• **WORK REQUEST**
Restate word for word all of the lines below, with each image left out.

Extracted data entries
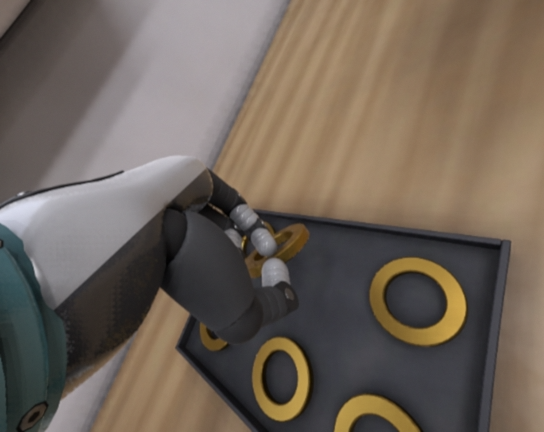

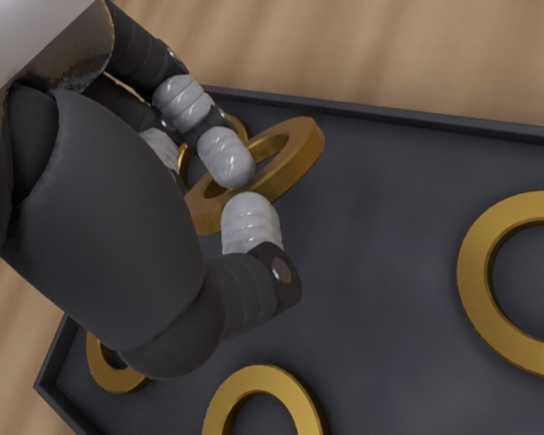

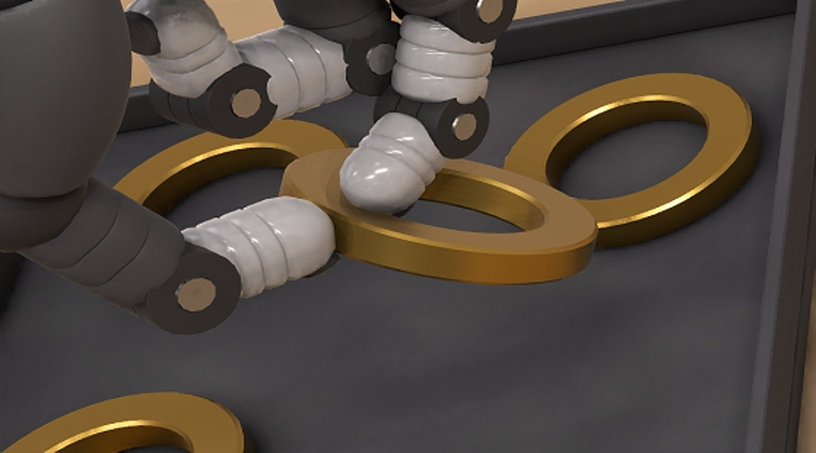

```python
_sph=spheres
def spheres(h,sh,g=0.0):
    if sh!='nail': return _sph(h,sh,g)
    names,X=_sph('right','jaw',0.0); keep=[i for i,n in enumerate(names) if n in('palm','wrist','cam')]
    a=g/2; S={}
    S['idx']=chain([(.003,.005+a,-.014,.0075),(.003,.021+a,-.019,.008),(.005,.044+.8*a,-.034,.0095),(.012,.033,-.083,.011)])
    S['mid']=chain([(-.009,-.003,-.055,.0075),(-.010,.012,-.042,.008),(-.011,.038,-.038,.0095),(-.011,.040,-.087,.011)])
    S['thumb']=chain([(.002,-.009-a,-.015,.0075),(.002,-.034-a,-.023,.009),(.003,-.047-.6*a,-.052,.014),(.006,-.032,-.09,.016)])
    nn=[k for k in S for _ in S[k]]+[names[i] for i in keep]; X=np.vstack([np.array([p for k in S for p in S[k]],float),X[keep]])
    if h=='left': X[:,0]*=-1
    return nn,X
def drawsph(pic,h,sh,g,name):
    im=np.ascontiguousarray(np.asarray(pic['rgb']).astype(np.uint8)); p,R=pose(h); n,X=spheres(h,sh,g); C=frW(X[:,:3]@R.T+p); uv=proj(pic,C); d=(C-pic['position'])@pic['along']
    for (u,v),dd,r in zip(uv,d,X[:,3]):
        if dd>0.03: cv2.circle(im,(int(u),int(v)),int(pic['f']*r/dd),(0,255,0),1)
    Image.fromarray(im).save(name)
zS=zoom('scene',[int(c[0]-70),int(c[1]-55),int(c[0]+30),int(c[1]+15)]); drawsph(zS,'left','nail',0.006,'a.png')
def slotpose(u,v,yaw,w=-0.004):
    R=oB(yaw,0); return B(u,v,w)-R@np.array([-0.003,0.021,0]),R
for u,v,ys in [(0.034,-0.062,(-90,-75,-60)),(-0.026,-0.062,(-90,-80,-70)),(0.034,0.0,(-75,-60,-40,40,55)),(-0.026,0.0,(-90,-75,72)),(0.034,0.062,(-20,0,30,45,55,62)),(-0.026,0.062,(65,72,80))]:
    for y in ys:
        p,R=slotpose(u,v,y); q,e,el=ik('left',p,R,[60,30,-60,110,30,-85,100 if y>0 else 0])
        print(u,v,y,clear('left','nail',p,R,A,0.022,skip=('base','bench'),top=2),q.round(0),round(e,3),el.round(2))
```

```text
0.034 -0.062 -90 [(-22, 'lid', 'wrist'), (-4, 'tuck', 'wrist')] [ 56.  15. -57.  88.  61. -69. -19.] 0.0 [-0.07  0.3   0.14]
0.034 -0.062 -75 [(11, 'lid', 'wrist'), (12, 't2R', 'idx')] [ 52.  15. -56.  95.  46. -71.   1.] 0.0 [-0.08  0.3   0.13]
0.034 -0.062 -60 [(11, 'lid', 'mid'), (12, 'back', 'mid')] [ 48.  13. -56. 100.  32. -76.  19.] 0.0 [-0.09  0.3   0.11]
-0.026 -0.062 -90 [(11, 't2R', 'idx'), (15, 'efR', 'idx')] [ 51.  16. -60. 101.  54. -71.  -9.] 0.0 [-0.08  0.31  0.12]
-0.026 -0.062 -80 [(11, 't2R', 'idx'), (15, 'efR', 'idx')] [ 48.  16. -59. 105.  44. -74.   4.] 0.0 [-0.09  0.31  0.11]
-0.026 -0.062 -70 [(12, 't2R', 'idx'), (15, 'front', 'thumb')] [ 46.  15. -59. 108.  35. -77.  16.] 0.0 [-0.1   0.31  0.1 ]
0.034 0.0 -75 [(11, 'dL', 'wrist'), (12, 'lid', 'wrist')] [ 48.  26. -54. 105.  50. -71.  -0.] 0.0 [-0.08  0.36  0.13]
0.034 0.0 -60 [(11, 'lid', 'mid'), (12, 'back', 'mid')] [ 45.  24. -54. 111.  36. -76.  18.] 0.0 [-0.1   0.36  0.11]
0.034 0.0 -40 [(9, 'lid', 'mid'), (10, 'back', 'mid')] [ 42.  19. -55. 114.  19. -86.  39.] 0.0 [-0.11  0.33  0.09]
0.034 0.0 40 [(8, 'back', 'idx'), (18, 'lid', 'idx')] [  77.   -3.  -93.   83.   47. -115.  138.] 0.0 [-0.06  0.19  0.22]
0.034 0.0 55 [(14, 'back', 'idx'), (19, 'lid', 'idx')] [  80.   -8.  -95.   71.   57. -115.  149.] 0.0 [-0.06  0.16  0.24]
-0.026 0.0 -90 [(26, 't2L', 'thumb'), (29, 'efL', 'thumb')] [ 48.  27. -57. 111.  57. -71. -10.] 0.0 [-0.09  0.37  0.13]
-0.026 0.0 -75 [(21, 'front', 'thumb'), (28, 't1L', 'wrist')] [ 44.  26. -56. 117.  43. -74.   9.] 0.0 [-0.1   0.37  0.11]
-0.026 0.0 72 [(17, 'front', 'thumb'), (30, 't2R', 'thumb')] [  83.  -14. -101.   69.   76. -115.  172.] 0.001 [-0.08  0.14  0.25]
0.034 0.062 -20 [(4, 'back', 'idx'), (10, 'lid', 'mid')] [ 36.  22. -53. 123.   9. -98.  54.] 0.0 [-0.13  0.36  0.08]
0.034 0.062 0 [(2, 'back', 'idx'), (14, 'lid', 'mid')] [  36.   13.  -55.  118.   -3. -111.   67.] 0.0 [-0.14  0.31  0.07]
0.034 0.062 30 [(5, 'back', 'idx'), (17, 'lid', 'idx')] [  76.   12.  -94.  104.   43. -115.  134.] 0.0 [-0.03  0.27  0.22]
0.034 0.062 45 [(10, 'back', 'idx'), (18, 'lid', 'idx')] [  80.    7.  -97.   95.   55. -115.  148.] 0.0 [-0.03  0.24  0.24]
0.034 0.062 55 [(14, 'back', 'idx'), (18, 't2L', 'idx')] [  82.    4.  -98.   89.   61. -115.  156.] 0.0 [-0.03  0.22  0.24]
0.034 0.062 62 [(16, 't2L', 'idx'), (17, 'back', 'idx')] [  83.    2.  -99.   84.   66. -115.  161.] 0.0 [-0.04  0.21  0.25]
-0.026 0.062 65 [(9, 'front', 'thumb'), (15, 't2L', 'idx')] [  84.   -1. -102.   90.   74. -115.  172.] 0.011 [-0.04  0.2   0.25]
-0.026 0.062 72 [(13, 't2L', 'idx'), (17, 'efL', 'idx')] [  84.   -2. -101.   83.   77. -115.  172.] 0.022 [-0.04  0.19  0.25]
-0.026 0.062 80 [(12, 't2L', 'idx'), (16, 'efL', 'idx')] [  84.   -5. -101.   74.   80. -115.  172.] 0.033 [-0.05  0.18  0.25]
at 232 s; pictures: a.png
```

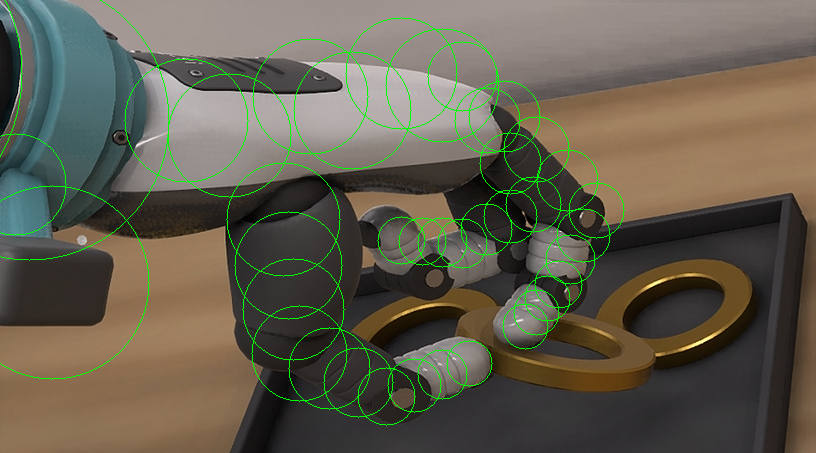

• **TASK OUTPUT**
```python
_sph=spheres
def spheres(h,sh,g=0.0):
    if sh!='nail': return _sph(h,sh,g)
    names,X=_sph('right','jaw',0.0); keep=[i for i,n in enumerate(names) if n in('palm','wrist','cam')]
    a=g/2; S={}
    S['idx']=chain([(.003,.005+a,-.014,.0075),(.003,.021+a,-.019,.008),(.005,.044+.8*a,-.034,.0095),(.012,.033,-.083,.011)])
    S['mid']=chain([(-.009,-.003,-.055,.0075),(-.010,.012,-.042,.008),(-.011,.038,-.038,.0095),(-.011,.040,-.087,.011)])
    S['thumb']=chain([(.002,-.009-a,-.015,.0075),(.002,-.034-a,-.023,.009),(.003,-.047-.6*a,-.052,.014),(.006,-.032,-.09,.016)])
    nn=[k for k in S for _ in S[k]]+[names[i] for i in keep]; X=np.vstack([np.array([p for k in S for p in S[k]],float),X[keep]])
    if h=='left': X[:,0]*=-1
    return nn,X
def drawsph(pic,h,sh,g,name):
    im=np.ascontiguousarray(np.asarray(pic['rgb']).astype(np.uint8)); p,R=pose(h); n,X=spheres(h,sh,g); C=frW(X[:,:3]@R.T+p); uv=proj(pic,C); d=(C-pic['position'])@pic['along']
    for (u,v),dd,r in zip(uv,d,X[:,3]):
        if dd>0.03: cv2.circle(im,(int(u),int(v)),int(pic['f']*r/dd),(0,255,0),1)
    Image.fromarray(im).save(name)
zS=zoom('scene',[int(c[0]-70),int(c[1]-55),int(c[0]+30),int(c[1]+15)]); drawsph(zS,'left','nail',0.006,'a.png')
def slotpose(u,v,yaw,w=-0.004):
    R=oB(yaw,0); return B(u,v,w)-R@np.array([-0.003,0.021,0]),R
for u,v,ys in [(0.034,-0.062,(-90,-75,-60)),(-0.026,-0.062,(-90,-80,-70)),(0.034,0.0,(-75,-60,-40,40,55)),(-0.026,0.0,(-90,-75,72)),(0.034,0.062,(-20,0,30,45,55,62)),(-0.026,0.062,(65,72,80))]:
    for y in ys:
        p,R=slotpose(u,v,y); q,e,el=ik('left',p,R,[60,30,-60,110,30,-85,100 if y>0 else 0])
        print(u,v,y,clear('left','nail',p,R,A,0.022,skip=('base','bench'),top=2),q.round(0),round(e,3),el.round(2))
```

```text
0.034 -0.062 -90 [(-22, 'lid', 'wrist'), (-4, 'tuck', 'wrist')] [ 56.  15. -57.  88.  61. -69. -19.] 0.0 [-0.07  0.3   0.14]
0.034 -0.062 -75 [(11, 'lid', 'wrist'), (12, 't2R', 'idx')] [ 52.  15. -56.  95.  46. -71.   1.] 0.0 [-0.08  0.3   0.13]
0.034 -0.062 -60 [(11, 'lid', 'mid'), (12, 'back', 'mid')] [ 48.  13. -56. 100.  32. -76.  19.] 0.0 [-0.09  0.3   0.11]
-0.026 -0.062 -90 [(11, 't2R', 'idx'), (15, 'efR', 'idx')] [ 51.  16. -60. 101.  54. -71.  -9.] 0.0 [-0.08  0.31  0.12]
-0.026 -0.062 -80 [(11, 't2R', 'idx'), (15, 'efR', 'idx')] [ 48.  16. -59. 105.  44. -74.   4.] 0.0 [-0.09  0.31  0.11]
-0.026 -0.062 -70 [(12, 't2R', 'idx'), (15, 'front', 'thumb')] [ 46.  15. -59. 108.  35. -77.  16.] 0.0 [-0.1   0.31  0.1 ]
0.034 0.0 -75 [(11, 'dL', 'wrist'), (12, 'lid', 'wrist')] [ 48.  26. -54. 105.  50. -71.  -0.] 0.0 [-0.08  0.36  0.13]
0.034 0.0 -60 [(11, 'lid', 'mid'), (12, 'back', 'mid')] [ 45.  24. -54. 111.  36. -76.  18.] 0.0 [-0.1   0.36  0.11]
0.034 0.0 -40 [(9, 'lid', 'mid'), (10, 'back', 'mid')] [ 42.  19. -55. 114.  19. -86.  39.] 0.0 [-0.11  0.33  0.09]
0.034 0.0 40 [(8, 'back', 'idx'), (18, 'lid', 'idx')] [  77.   -3.  -93.   83.   47. -115.  138.] 0.0 [-0.06  0.19  0.22]
0.034 0.0 55 [(14, 'back', 'idx'), (19, 'lid', 'idx')] [  80.   -8.  -95.   71.   57. -115.  149.] 0.0 [-0.06  0.16  0.24]
-0.026 0.0 -90 [(26, 't2L', 'thumb'), (29, 'efL', 'thumb')] [ 48.  27. -57. 111.  57. -71. -10.] 0.0 [-0.09  0.37  0.13]
-0.026 0.0 -75 [(21, 'front', 'thumb'), (28, 't1L', 'wrist')] [ 44.  26. -56. 117.  43. -74.   9.] 0.0 [-0.1   0.37  0.11]
-0.026 0.0 72 [(17, 'front', 'thumb'), (30, 't2R', 'thumb')] [  83.  -14. -101.   69.   76. -115.  172.] 0.001 [-0.08  0.14  0.25]
0.034 0.062 -20 [(4, 'back', 'idx'), (10, 'lid', 'mid')] [ 36.  22. -53. 123.   9. -98.  54.] 0.0 [-0.13  0.36  0.08]
0.034 0.062 0 [(2, 'back', 'idx'), (14, 'lid', 'mid')] [  36.   13.  -55.  118.   -3. -111.   67.] 0.0 [-0.14  0.31  0.07]
0.034 0.062 30 [(5, 'back', 'idx'), (17, 'lid', 'idx')] [  76.   12.  -94.  104.   43. -115.  134.] 0.0 [-0.03  0.27  0.22]
0.034 0.062 45 [(10, 'back', 'idx'), (18, 'lid', 'idx')] [  80.    7.  -97.   95.   55. -115.  148.] 0.0 [-0.03  0.24  0.24]
0.034 0.062 55 [(14, 'back', 'idx'), (18, 't2L', 'idx')] [  82.    4.  -98.   89.   61. -115.  156.] 0.0 [-0.03  0.22  0.24]
0.034 0.062 62 [(16, 't2L', 'idx'), (17, 'back', 'idx')] [  83.    2.  -99.   84.   66. -115.  161.] 0.0 [-0.04  0.21  0.25]
-0.026 0.062 65 [(9, 'front', 'thumb'), (15, 't2L', 'idx')] [  84.   -1. -102.   90.   74. -115.  172.] 0.011 [-0.04  0.2   0.25]
-0.026 0.062 72 [(13, 't2L', 'idx'), (17, 'efL', 'idx')] [  84.   -2. -101.   83.   77. -115.  172.] 0.022 [-0.04  0.19  0.25]
-0.026 0.062 80 [(12, 't2L', 'idx'), (16, 'efL', 'idx')] [  84.   -5. -101.   74.   80. -115.  172.] 0.033 [-0.05  0.18  0.25]
at 232 s; pictures: a.png
```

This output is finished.